A guidare la Tenuta Villa Rovere è l’imprenditore Alessandro Annibali, conosciuto per il progetto affermatosi a livello nazionale delle “Noci di Romagna”, che ha voluto cimentarsi nell’universo enologico, sua grande passione.
Il progetto Villa Rovere vide la luce nel 2004 attraverso il recupero di una tenuta di famiglia adagiata fra Forlì e Terra del Sole su cui sono impiantati 6 ettari di vigna per una produzione di 20.00 bottiglie esclusivamente distribuite nei canali super Ho.re.ca.
A sovrintendere all’impresa il responsabile commerciale della Tenuta, Andrea Arlotti e l’enologo Tommaso Bindi, che ha raccolto l’eredità di lavoro della collega Marisa Fontana oggi impegnata a curare la parte agronomica dell’azienda.
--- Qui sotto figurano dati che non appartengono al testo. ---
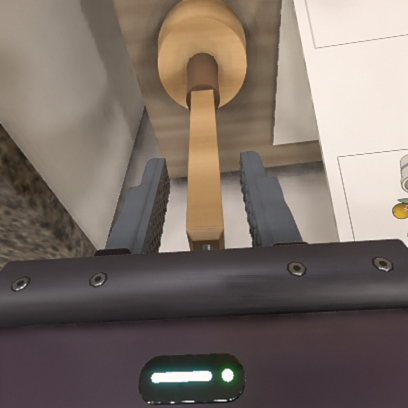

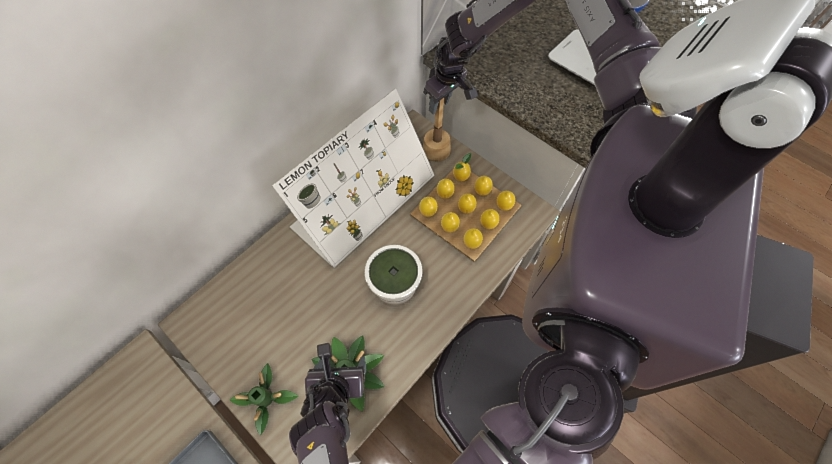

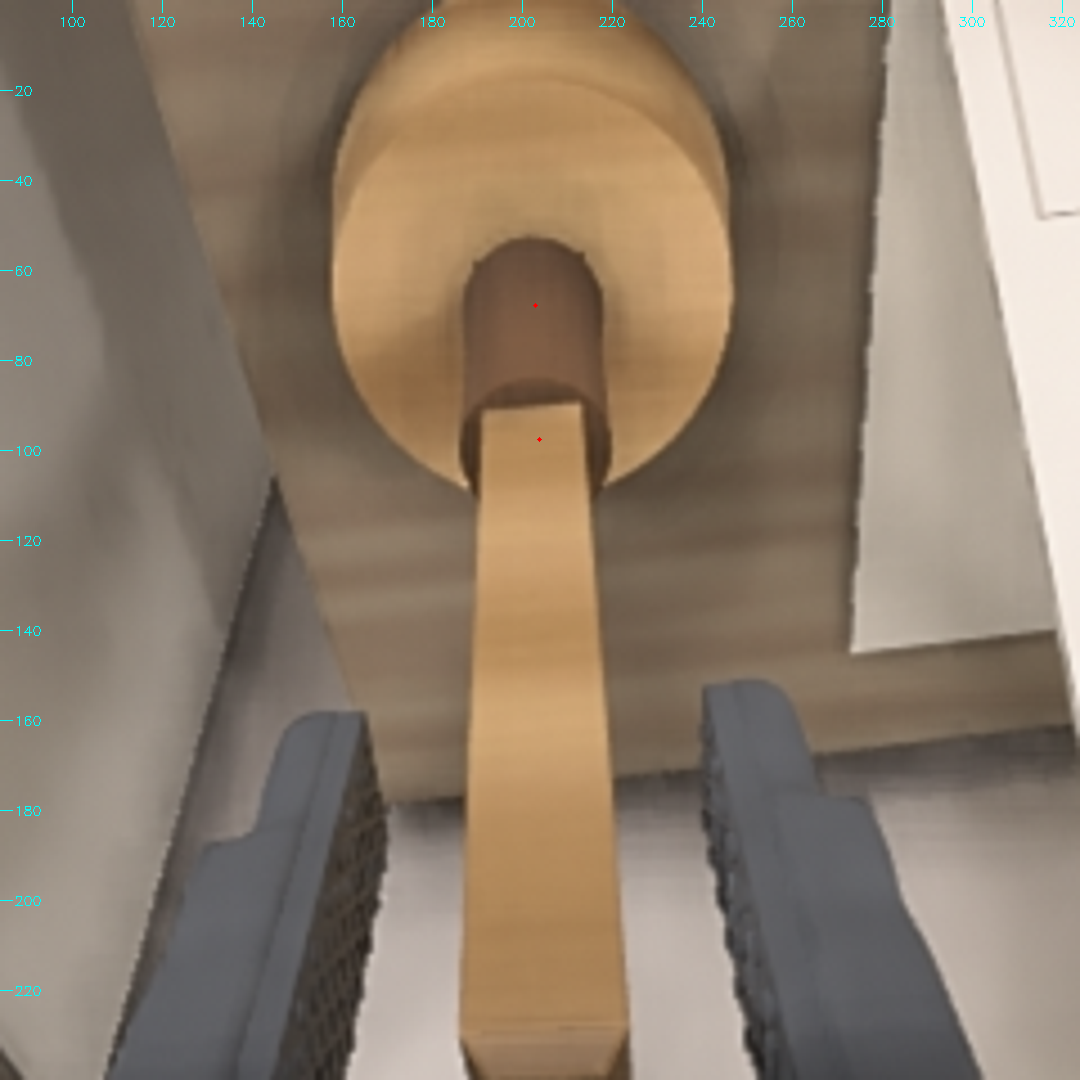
L’enologo Francesco Bordini, invece, attraverso un accordo di collaborazione con la poco distante Tenuta Pandolfa di Predappio, ha firmato Iliano, l’ultimo nato, mutuando le uve sangiovese dal territorio di Predappio.
Le vigne su un terreno particolare
Il progetto complessivo di Tenuta Villa Rovere racconta qualità, unicità e rispetto; a partire dai suoli, quelli dove crescono le vigne, che rappresentano un’eccezione per la zona.
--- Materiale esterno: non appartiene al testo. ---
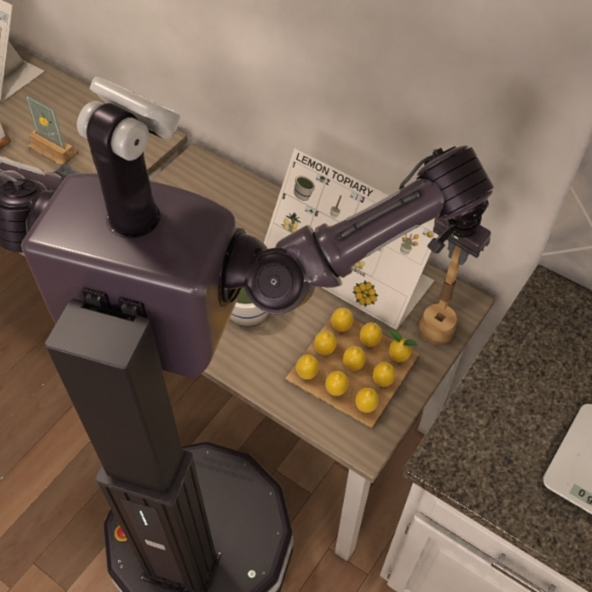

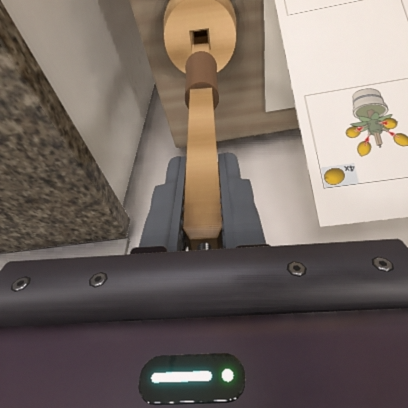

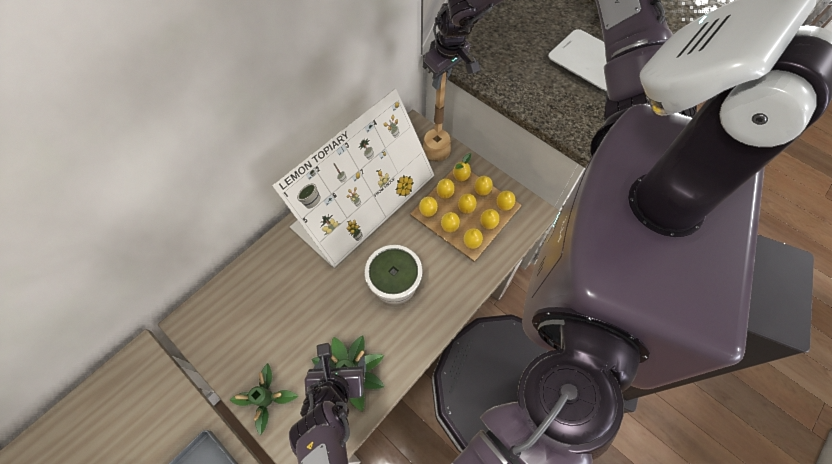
Sono infatti di tessitura sabbio-limosa e abbracciano un laghetto, mentre tutta la vigna è delimitata da due corsi d’acqua: il fiume Montone ed il Canale dei Mulini; suoli poveri, per certi versi difficili, dove la vite deve crescere con la schiena dritta, senza fronzoli, e l’acqua ha un ruolo predominante.
Per continuare, come sottolinea l’enologo Tommaso Bindi, con l’attenzione e il rispetto delle uve, che significa selezione e raccolta dei soli grappoli integri per ridurre al minimo le ossidazioni; con la scelta dei tempi di raccolta, intervenendo cioè quando il grado alcolico dell’uva non è ancora esasperato, portando così in dote ai vini acidità e freschezza che sono sinonimo di contemporaneità.
Specchio di queste scelte sono le caratteristiche dei vini della tenuta: il Nanì, Sauvignon Blanc in purezza che all’olfatto ha un varietale per nulla invadente, dai profumi quasi sussurrati e che si esprime deciso, diretto, teso.
E poi Pirro e Tito le due facce della stessa medaglia, Merlot in purezza il primo, uvaggio a base di Cabernet Sauvignon il secondo, ambedue affinati in parte in botti di rovere.
Tutti e tre i vini sono tenuti assieme da un filo conduttore preciso: l’essenzialità e la contemporaneità; vini che sanno osare e sperimentare, che si prestano a una beva sciolta, abbassando anche le temperature di servizio per essere proposti in ogni stagione anche su piatti variegati e non convenzionali.